Travis mengangkat bahu. "Tidak,"ㅡlalu mengaduhㅡ"Sedikit, sih."

"Dia sedang menunggu Mrs. Minoff untuk membawanya ke klinikㅡ"

"Kenapa!?"

Semua hening.

Aku berdeham. "M-maksudku, kenapa sampai harus dibawa ke klinik?"

Aku mendapati Travis menatapku lama sebelum sekilas menyeringai dan menjawab, "Susan takut aku gegar otak. Aku lebih takut botak. Kautahu, Susan, mantan pacarku senang mensisiriku, jadi kalau aku tidak punya rambut, aku tidak punya alasan untuk balikan dengannya."

Kurang ajar.

"Begitu kah jagoan football kita yang sedang cedera? Kau terjatuh begini karena memikirkan mantanmu?" Aku hampir mendenguskan tawa atas gurauan Susan sampai ia mengatakan sesuatu yang terasa menyetrum jantungku. "Kau nanti ikut dia ke klinik."

"Apa?"

Aku mencari keseriusan di matanya, dan Susan balik menatapku lalu bertanya, "Apa ada masalah?"

"Aku tidak merasa ada pecahan kaca yang masuk ke daging. Belum, mungkin. Maksudku, sayang sekali kalau aku buang - buang uang padahal sebenarnya tidak ada masalah besar."

"Kan ada asuransi?"

Dasar tidak peka. Aku hampir mendesis pada sahutan Lizbeth. "Sejujurnya, aku cuma tidak mau susulan ujian Fisika siang ini, Lizbeth. Jadi jangan buang - buang waktu!"

Aku menandaskan kalimat dengan tegas dan meyakinkan. Terdengar logis dan tak bisa didebat. Omonganku sungguh mantap. Bahkan tak lama Susan menyetujuinya meski sambil mewanti-wanti agar segera ke rumah sakit jika ada keluhan. Lizbeth pun mana berani membantah kalau soal ujian. Semua percaya padaku. Aku saja yang tak percaya ternyata kemampuan bersilat lidahku oke juga. Tak ada seseorang pun sadar aku cuma tak ingin bersama Travis lebih lama dari ini.

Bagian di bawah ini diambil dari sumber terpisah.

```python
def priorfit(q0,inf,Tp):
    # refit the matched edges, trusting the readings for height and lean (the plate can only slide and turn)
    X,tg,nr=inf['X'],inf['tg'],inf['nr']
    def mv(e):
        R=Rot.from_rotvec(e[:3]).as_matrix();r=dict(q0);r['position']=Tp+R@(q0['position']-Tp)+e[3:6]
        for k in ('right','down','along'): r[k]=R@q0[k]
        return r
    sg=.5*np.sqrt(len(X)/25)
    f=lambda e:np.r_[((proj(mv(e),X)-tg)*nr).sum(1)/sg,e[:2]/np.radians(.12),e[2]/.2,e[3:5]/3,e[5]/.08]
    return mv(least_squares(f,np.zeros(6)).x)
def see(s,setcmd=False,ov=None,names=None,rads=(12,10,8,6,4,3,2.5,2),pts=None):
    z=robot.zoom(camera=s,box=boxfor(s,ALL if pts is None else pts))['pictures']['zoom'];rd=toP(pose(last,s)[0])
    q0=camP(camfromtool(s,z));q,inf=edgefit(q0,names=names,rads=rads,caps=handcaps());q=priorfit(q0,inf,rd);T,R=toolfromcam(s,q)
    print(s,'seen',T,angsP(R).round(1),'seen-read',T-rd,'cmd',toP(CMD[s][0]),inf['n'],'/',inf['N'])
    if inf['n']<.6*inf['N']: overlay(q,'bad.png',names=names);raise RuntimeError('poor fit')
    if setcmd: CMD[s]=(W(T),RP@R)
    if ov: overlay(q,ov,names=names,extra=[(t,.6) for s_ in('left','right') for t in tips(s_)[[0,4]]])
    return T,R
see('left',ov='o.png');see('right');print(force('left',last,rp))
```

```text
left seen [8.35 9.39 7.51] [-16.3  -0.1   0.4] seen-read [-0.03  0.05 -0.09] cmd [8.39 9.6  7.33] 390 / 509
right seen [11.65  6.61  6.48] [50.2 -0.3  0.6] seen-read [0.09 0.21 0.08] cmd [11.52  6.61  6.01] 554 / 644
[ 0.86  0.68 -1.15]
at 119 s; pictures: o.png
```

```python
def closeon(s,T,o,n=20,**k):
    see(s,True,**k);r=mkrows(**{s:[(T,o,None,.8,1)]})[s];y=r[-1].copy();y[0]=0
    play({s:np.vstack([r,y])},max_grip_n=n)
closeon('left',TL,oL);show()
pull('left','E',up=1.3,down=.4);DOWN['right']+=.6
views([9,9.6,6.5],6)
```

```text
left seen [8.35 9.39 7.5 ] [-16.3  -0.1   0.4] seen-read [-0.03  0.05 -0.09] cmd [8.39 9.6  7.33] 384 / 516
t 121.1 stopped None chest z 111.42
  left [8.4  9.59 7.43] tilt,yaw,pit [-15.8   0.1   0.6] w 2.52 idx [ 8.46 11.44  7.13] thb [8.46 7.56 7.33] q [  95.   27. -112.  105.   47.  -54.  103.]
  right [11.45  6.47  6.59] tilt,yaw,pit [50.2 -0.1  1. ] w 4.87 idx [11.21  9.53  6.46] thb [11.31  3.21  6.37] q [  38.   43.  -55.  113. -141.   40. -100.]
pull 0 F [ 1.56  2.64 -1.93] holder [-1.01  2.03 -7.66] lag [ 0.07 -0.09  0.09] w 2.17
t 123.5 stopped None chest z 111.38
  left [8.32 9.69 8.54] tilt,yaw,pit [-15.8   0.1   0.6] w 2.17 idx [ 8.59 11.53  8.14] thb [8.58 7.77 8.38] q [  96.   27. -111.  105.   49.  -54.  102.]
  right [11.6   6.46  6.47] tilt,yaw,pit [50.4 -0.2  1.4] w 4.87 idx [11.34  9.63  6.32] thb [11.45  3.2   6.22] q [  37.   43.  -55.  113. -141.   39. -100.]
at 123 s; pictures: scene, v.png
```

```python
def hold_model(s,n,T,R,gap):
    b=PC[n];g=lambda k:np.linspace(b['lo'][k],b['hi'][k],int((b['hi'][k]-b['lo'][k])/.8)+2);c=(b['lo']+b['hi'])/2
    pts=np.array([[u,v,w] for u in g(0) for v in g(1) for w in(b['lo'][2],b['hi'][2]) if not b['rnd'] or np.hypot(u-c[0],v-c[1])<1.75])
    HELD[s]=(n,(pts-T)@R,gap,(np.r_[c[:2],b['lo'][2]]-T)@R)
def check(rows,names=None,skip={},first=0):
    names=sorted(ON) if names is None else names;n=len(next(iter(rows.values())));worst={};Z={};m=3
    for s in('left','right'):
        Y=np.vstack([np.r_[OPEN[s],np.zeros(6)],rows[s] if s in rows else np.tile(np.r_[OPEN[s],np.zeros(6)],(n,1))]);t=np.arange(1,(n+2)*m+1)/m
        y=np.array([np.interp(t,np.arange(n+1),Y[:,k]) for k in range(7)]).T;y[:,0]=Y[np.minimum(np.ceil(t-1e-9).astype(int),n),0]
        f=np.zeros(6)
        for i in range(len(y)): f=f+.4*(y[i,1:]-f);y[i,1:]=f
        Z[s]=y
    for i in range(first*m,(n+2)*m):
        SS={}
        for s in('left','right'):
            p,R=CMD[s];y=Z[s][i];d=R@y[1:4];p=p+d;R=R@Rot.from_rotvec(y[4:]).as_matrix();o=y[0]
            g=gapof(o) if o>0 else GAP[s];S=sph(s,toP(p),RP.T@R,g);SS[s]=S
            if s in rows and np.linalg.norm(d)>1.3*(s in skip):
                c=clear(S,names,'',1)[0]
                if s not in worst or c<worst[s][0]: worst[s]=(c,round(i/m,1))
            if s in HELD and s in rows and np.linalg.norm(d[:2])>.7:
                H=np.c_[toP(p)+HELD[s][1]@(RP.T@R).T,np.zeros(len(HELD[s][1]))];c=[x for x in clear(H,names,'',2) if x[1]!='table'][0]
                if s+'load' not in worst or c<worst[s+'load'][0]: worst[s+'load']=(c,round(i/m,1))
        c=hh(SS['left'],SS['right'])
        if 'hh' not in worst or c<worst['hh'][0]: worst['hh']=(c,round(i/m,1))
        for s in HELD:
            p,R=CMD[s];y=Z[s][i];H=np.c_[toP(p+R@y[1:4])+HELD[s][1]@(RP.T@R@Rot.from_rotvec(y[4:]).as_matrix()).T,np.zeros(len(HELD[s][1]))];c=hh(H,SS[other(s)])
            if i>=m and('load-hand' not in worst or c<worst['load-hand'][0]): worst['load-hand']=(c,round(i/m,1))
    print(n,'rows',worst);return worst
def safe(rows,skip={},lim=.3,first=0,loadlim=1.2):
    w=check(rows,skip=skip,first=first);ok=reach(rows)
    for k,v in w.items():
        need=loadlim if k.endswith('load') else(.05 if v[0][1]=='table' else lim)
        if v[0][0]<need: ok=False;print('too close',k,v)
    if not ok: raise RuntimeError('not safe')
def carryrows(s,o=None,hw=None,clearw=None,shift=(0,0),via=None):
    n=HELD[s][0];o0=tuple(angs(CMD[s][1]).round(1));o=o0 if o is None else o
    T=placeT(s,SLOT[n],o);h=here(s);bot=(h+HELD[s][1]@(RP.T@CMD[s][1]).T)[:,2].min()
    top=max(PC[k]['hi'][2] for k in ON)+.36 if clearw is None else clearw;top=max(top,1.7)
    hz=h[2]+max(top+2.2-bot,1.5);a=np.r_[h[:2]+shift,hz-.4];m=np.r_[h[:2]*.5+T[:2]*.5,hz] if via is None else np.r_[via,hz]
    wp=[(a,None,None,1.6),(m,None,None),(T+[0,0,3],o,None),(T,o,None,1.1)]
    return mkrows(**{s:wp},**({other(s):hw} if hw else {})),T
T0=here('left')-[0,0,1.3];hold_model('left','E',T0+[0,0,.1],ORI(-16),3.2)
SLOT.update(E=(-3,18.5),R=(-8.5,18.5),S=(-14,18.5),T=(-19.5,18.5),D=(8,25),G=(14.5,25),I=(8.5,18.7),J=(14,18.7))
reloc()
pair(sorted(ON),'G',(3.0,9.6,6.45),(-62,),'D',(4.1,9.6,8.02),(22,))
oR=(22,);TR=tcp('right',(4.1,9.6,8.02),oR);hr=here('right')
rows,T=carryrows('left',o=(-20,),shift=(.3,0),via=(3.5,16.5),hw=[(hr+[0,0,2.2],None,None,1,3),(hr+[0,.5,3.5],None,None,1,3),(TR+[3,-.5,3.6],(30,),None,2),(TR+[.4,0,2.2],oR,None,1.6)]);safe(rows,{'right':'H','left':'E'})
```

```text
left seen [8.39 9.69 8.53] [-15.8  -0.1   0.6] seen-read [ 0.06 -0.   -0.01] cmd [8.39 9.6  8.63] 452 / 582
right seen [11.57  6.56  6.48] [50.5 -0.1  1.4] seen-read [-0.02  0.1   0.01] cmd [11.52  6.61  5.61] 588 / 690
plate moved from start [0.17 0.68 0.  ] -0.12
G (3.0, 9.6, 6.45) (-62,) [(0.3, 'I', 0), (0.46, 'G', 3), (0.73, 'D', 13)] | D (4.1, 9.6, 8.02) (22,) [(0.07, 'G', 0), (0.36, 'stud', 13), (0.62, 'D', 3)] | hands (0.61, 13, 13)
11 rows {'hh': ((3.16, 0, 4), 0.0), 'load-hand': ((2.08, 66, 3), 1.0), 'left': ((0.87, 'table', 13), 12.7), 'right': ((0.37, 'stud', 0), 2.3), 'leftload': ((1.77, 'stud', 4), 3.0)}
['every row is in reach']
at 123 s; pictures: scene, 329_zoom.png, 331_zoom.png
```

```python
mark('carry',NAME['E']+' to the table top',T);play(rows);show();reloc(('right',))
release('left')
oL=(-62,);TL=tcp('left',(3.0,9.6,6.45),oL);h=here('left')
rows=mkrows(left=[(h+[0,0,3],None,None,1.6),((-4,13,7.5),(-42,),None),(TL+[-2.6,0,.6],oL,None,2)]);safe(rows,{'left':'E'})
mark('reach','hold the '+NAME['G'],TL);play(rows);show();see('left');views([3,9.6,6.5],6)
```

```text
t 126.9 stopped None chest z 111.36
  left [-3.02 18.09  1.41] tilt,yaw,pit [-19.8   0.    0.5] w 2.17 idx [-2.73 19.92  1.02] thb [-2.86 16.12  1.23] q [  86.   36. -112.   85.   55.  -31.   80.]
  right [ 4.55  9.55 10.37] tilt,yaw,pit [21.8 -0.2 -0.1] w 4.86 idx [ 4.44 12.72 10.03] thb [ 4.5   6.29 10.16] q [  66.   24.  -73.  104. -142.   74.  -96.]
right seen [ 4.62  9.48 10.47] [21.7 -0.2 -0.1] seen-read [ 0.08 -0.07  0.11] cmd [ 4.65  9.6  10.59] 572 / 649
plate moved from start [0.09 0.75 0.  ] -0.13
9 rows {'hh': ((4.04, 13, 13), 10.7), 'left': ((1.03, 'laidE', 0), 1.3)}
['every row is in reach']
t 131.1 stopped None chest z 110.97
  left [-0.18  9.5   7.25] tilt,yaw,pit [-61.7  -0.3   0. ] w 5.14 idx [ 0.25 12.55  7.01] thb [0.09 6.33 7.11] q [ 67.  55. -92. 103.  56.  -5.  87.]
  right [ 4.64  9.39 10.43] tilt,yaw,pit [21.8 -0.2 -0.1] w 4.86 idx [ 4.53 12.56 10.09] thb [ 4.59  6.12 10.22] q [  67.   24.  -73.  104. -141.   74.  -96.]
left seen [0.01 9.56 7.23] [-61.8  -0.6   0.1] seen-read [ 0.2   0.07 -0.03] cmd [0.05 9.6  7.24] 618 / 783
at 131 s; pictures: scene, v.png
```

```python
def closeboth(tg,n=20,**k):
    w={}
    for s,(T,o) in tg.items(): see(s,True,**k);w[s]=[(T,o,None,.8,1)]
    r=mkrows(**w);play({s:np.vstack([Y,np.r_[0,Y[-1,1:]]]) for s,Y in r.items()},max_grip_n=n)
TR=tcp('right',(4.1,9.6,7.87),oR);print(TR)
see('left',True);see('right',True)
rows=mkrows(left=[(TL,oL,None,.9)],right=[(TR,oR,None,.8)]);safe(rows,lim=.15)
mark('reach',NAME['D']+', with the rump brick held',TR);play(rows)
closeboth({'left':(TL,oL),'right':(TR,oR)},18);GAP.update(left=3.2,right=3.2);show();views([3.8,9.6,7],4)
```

Dan barangkali jika ada yang tahu pun, sudah pasti itu Travis. Dia mungkin mengangkat sebelah bibirnya, mencemoohku, atau melontarkan ledekan supaya aku malu. Ujungnya pasti aku akan terpaksa berlama - lama dengannya dan dia akan berlagak kita putus baik - baik. Travis akan memancing amarahku tidak peduli apakah kepalanya bakal makin sakit atau tidak.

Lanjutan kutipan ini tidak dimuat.